Domestic team information
- 1938–39: Cheshire
- 1938: Scotland
- 1944–45: Europeans

Career statistics
| Competition | First-class |
| Matches | 2 |
| Runs scored | 19 |
| Batting average | 4.75 |
| 100s/50s | –/– |
| Top score | 13 |
| Catches/stumpings | 1/– |
- Source: Cricinfo, 28 February 2019

= Robert Fairbairn =

Scottish banker and sportsman

Sir Robert Duncan Fairbairn (25 September 1910 – 26 March 1988) was a Scottish banker and amateur sportsman, who was the chairman of Clydesdale Bank from 1975 to 1985. In sport, he played two first-class cricket matches (one of which was for Scotland) and played for St Johnstone in the Scottish Football League.

==Early life and career==
Fairbairn was born at Longhirst in Northumberland, the fourth of five children of Robert Fairbairn and his wife, Christina Robertson. His family moved to Perth in Scotland, where he attended the Perth Academy. His father was employed as head gamekeeper to Lord Forteviot at Dupplin Castle in Perthshire. After leaving school, he joined the Clydesdale Bank in Perth at 17.

In his youth, Fairbairn was active as a sportsman in the Perth area. He played cricket for the Dupplin and Perthshire clubs, and came to prominence in junior football as an inside-forward for St Johnstone YMCA. In June 1930, he signed for Scottish Football League club St Johnstone as an amateur. He made his senior debut in a 1–1 home draw against King's Park on 23 August 1930, but was "severely barracked" by a Muirton Park crowd disappointed by both his and the team's performance.

After the Clydesdale Bank transferred Fairbairn to their head office in Glasgow, he continued his cricket career as an opening batsman for West of Scotland, and also played football for "one of the Queen's Park elevens".

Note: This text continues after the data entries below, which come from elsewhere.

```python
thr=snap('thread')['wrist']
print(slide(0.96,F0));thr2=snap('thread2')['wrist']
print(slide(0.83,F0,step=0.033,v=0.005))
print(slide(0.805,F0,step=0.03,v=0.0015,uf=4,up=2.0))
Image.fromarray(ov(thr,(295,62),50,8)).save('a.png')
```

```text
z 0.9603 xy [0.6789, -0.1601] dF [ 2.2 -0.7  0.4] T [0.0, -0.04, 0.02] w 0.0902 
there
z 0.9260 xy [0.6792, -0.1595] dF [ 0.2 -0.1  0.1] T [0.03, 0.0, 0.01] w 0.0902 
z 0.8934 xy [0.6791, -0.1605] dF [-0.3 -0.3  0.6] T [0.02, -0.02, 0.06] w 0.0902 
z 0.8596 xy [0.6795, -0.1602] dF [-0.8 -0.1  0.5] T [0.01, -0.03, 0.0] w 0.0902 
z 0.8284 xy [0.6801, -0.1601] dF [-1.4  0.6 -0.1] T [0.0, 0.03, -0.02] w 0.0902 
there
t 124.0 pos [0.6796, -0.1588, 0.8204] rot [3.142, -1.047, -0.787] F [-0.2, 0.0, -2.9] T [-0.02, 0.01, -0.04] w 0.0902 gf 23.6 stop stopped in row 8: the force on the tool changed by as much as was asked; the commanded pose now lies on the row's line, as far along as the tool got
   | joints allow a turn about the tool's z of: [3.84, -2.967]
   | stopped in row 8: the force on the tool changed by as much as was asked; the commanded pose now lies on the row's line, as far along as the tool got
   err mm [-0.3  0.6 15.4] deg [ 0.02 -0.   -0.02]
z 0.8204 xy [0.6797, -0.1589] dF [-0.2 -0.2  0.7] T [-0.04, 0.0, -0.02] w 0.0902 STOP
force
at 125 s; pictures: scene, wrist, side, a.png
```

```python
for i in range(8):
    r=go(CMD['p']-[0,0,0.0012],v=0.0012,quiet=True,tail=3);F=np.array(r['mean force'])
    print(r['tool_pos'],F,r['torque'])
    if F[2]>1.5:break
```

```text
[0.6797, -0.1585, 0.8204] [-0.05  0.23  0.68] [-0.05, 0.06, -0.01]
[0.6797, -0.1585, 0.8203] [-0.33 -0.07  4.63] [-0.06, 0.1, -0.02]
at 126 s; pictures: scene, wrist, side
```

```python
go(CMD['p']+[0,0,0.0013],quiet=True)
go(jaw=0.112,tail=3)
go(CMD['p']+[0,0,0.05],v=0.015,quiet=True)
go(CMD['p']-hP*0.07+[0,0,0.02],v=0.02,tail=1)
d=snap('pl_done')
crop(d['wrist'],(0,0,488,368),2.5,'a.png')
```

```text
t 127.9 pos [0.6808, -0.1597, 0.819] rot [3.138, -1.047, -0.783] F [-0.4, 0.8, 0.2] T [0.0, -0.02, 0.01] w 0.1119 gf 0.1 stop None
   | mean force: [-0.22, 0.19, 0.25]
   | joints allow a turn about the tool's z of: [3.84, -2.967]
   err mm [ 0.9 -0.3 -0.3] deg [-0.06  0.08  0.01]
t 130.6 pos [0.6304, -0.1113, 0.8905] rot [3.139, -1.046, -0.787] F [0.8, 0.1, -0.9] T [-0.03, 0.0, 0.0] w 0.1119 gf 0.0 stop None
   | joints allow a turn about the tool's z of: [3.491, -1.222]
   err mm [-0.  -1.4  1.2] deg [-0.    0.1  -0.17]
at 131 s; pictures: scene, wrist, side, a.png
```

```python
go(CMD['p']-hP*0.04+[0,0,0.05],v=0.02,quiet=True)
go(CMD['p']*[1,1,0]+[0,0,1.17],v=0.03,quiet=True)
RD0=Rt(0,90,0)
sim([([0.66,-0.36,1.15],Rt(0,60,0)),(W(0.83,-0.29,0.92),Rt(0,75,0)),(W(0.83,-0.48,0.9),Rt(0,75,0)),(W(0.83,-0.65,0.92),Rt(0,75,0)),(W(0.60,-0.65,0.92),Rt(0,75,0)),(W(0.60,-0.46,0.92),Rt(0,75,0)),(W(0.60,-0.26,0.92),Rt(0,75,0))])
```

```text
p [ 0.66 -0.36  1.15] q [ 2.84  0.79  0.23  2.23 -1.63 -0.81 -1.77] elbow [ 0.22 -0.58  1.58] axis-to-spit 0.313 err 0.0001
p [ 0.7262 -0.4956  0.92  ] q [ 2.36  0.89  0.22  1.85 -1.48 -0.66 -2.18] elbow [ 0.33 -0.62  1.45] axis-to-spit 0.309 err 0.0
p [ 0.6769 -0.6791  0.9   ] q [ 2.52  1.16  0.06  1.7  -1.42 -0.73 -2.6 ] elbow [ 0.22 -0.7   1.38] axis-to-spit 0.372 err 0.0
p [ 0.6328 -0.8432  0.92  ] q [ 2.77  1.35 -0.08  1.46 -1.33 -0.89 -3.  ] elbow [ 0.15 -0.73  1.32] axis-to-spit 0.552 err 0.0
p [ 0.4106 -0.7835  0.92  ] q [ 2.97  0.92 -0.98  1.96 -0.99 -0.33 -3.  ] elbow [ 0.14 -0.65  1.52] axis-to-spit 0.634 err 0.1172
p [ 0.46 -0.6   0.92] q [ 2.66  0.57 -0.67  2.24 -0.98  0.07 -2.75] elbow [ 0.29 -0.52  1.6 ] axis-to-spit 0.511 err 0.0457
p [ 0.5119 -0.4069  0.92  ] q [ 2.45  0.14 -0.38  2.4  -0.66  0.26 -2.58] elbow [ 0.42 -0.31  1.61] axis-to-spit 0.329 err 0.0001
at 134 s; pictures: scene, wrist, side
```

He was a recipient of the Beckett & Whitehead Prizeman from the Institute of Bankers in 1934, the same year in which he joined the Midland Bank. While still employed by the Midland Bank at Bolton, he played minor counties cricket in England for Cheshire in 1938 and 1939, making seven appearances in the Minor Counties Championship. His debut in first-class cricket came for Scotland against Yorkshire at Harrogate.

==WWII and later career with Clydesdale Bank==
Fairbairn joined the Royal Naval Volunteer Reserve (RNVR) in 1939, He was a sub lieutenant until September 1940, when he was promoted to the temporary rank of lieutenant. He served in the RNVR until 1946, leaving the reserve with the rank of Lieutenant commander. While serving in the reserve, Fairbairn played one first-class cricket match in British India for the Europeans against the Parsees in the 1944/45 Bombay Pentangular at Bombay. After leaving the reserve, he returned to his profession in banking. He was an assistant general manager for Clydesdale Bank in 1951.

Fairbairn was knighted for services to development in Scotland in the 1975 Birthday Honours. He was chairman of Clydesdale Bank from 1975 to 1985. He died at Guildford in March 1988.